钢板条-UHPC组合桥面结构静力及疲劳试验

应用UHPC加固正交异性钢桥面时，由于钢面板存在贯穿型裂缝导致UHPC底面抗裂无法满足要求，提出一种新型钢板条-UHPC组合桥面结构。对12个正弯矩作用下钢板条-UHPC组合桥面构件进行静力参数试验，讨论构件的破坏模式及裂缝的发展与分布；对4个构件进行抗弯疲劳试验，研究构件在不同荷载幅作用下的刚度衰减、裂缝扩展、剩余强度，并提出适用于该类构件的S-N曲线。研究结果表明：带钢板条构件裂缝宽度达到0.05 mm时，具备超过20.1~28.0 MPa的名义开裂强度，相比无钢板条构件的7.2~9.7 MPa，对UHPC的抗裂性能强化作用明显；提高钢板条宽度对于UHPC的开裂抑制作用明显，可有效降低平均裂缝间距而延缓裂缝宽度的持续扩展；提高钢板条宽度与UHPC层厚均可大幅提高组合桥面构件的刚度，使得构件在弹性极限后进入更高的强化阶段；钢板条-钢面板连接方式对于构件的破坏模式和裂缝发展无影响；荷载比S≤0.43时，构件在1 000万次疲劳作用后，刚度未现折减，裂缝宽度仅0.03 mm，可认为当S<0.43时，构件具备无限疲劳寿命；S≥0.76时，构件早期存在极高的损伤积累，当刚度开始衰减后，短期内即会达到疲劳寿命极限；对于S为0.43~0.76的构件，UHPC裂缝扩展缓慢，开裂后在短期内不会出现明显刚度衰减，剩余疲劳寿命较高；直接采用目前的疲劳寿命评估方法对4个构件的进行评估，结果差别较大；结合试验结果，提出了针对钢板条-UHPC组合构件的S-N曲线，可为类似结构的疲劳寿命评估提供参考。

Experiment on Static and Fatigue Performances of Steel Strip-UHPC Composite Deck

A modified steel strip-UHPC composite deck system was proposed to increase the tensile strength at the bottom of UHPC when the UHPC-based strengthening technique was used for OSDs with through-thickness cracks on the deck plate.
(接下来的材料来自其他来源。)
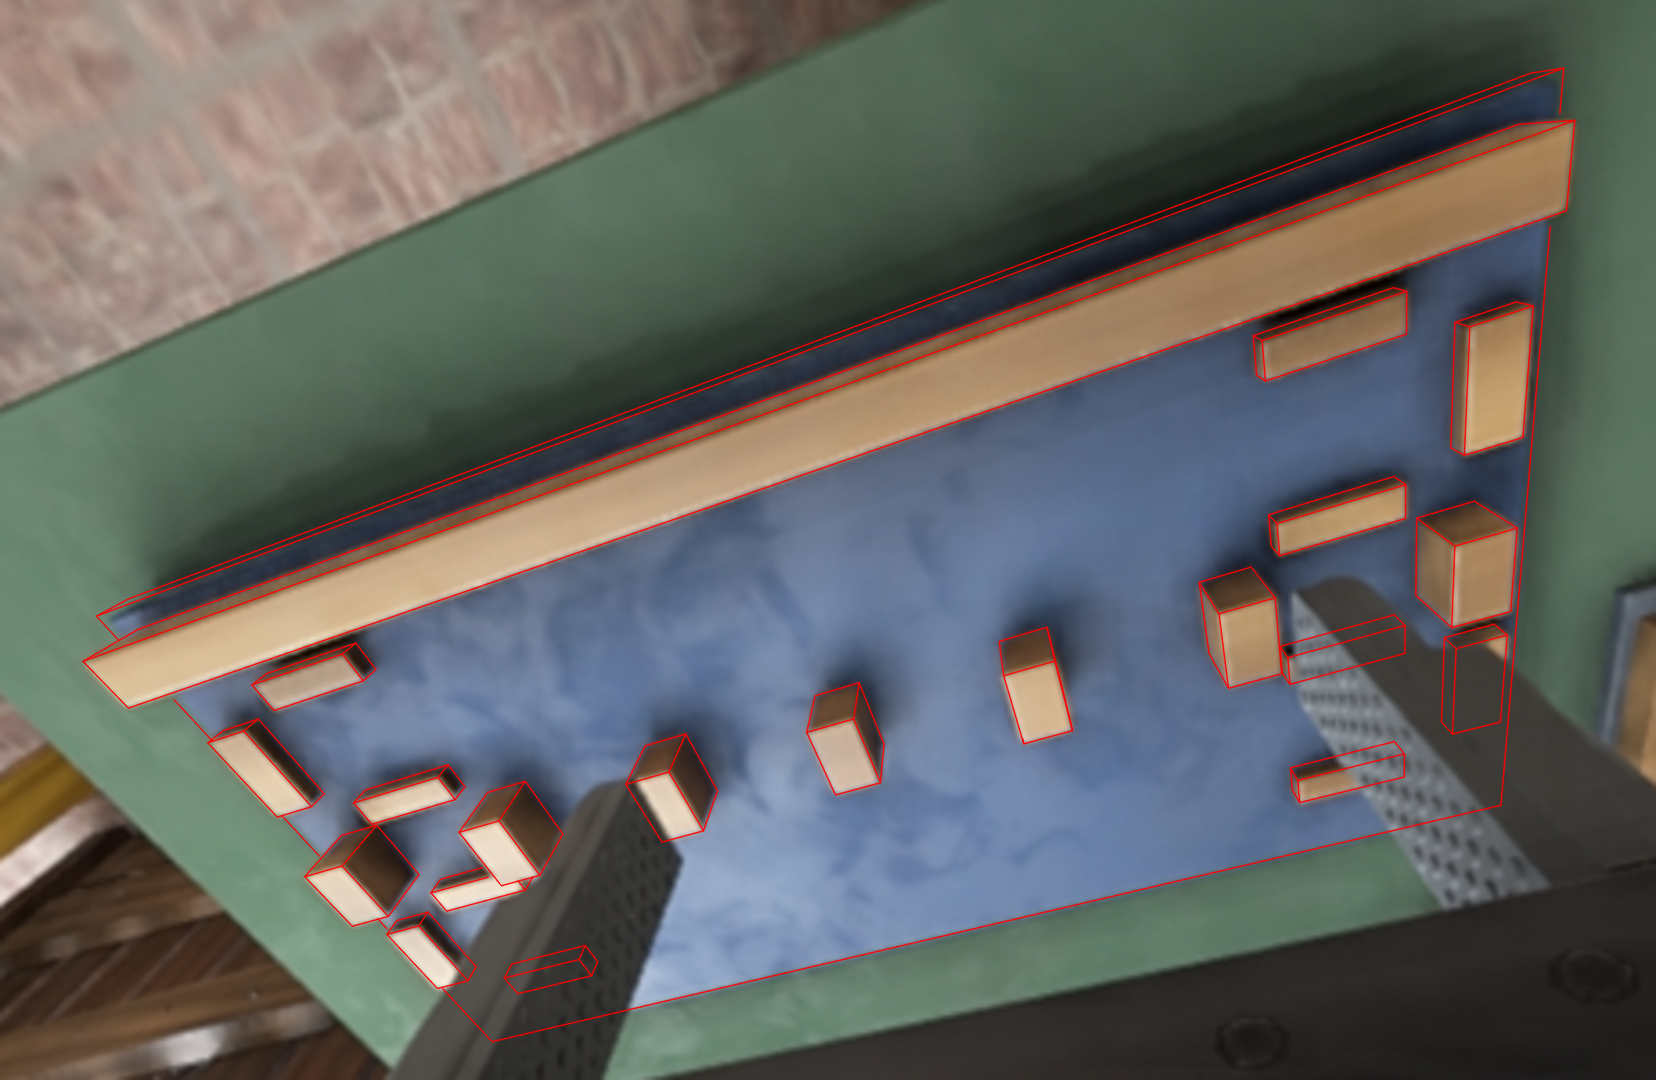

The parametric static tests were conducted on twelve steel strip-UHPC composite deck members under sagging moment. The failure mode, propagation, and distribution of cracks at the bottom of UHPC were investigated. Additionally, four flexural fatigue tests were conducted. The stiffness reduction, crack propagation, and residual strength of the composite members were investigated in the fatigue tests. The following details can be observed from the results. The tensile strength of the UHPC layer in the composite members with steel strips can reach 20.1~28.0 MPa when the maximum crack width is 0.05 mm. Compared to members without steel strips having a strength of 7.2~9.7 MPa, the steel strips have an obvious strengthening effect on the cracking resistance of UHPC. Increasing the width of the steel strip has an obvious effect of cracking inhibition on UHPC. This can effectively reduce the average crack spacing and delay the continuous expansion of crack width. The stiffness of the composite members can improve significantly by increasing the steel strip width and UHPC layer thickness. This makes the members have a longer strengthening stage after the elastic limit. The connection method between steel strips and steel plates has no influence on the failure mode and crack propagation. After 10 million fatigue cycles, the stiffness of the members did not decrease. Furthermore, the crack width is only 0.03 mm at S ≤ 0.43. This implies that the member has infinite fatigue life at S<0.43. However, the member experiences high damage accumulation at the early stage of S=0.76. When the stiffness begins to reduce, the member will attain the fatigue life limit in a short term. For members at S=0.43~0.76, the cracks propagate slowly. No significant stiffness reduction is observed in the short term after cracking. Moreover, the members have a high residual fatigue life. The deviations are quite large between the evaluation results and experimental data when the current evaluation method for fatigue life is directly used to evaluate the four members. An S-N diagram of the steel strip-UHPC composite members, which can provide a reference for the fatigue life evaluation for similar structures, was proposed.